What are sports injuries?
Competitive and non-competitive sports injuries are injuries that occur in athletic activities or whilst exercising. Whilst some of these happen by chance, others are facilitated by inadequate practice or poor execution in terms of technique, as well as by not using sports equipment correctly.
Sports injuries mainly consist of muscle injuries or joint and ligament injuries:
- Muscle injuries (sprains, pulled muscle, cramps);
- Knee or ankle sprain;
- Back injuries
- Bone fractures;
- Tendon injuries.
The outlook of a sports injury greatly depends on what caused it and its severity. Imaging tests (ultrasound, MRI scan) can rule out structural injuries and help to assess the severity of the injury itself. Furthermore, based on the results, the specialist can estimate how long it will take for you to recover and get back to sports, as well as your risk of getting injured again.
What are the symptoms?
The symptoms of a sports injury depend on how big and how severe the injury is. They usually are:
- Immediate onset of pain;
- Stiffness of the affected muscle;
- Increased sensitivity of the affected area;
- A feeling of heat emanating from the affected area;
- Decrease in range of motion.
How are they diagnosed?
Sports injuries, especially muscular ones, can be diagnosed with a physical examination.
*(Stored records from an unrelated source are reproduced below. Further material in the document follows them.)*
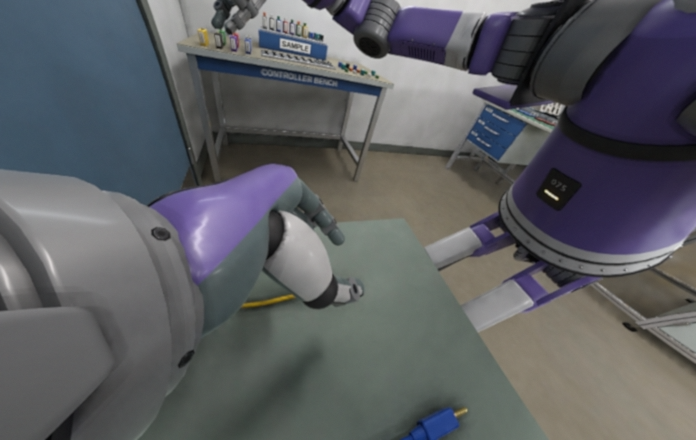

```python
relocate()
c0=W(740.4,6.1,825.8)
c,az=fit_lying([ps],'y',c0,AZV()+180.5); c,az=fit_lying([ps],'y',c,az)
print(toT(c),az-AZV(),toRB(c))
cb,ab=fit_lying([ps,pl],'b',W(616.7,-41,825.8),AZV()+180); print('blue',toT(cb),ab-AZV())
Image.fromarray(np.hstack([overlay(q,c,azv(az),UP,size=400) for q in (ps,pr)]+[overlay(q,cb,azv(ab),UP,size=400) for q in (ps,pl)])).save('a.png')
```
The following tests may be prescribed to get further insight on where the injury is and how severe it is:
- X-ray scan;
- Computed tomography (CT) scan;
- Magnetic resonance imaging (MRI) scan;
- Ultrasound scan;
- Bone density scans.
What causes them?
As an example, the main risk factors for a football injury are:
- Not having exercised enough;
- Muscle fatigue;
- Cold or wet weather;
- Poorly maintained training field;
- Quicker execution and overall rhythm of the game;
- Doing a movement too fast;
- A different or new training technique;
- Stumbling upon another player;
- Playing too fast or too slowly, without having warmed up adequately;
- Inadequate training program;
- Poor execution;
- Eating an unhealthy diet;
- Not resting enough.
How can they be prevented?
The main preventive measures are:
- Ensure you warm-up adequately;
- Eat a healthy diet;
- Stay hydrated;
- Use proper equipment;
- Wear good sportswear and shoes.
How are they treated?
Treatment largely depends on how severe the injury is. It usually consists of physical therapy, surgery, applying ice packs, taking painkillers or anti-inflammatory medications and bed rest.
Which doctor should I talk to?
You should see a specialist in sports medicine, but you may also be treated by physiotherapists and orthopaedic surgeons, depending on your treatment plan and injury.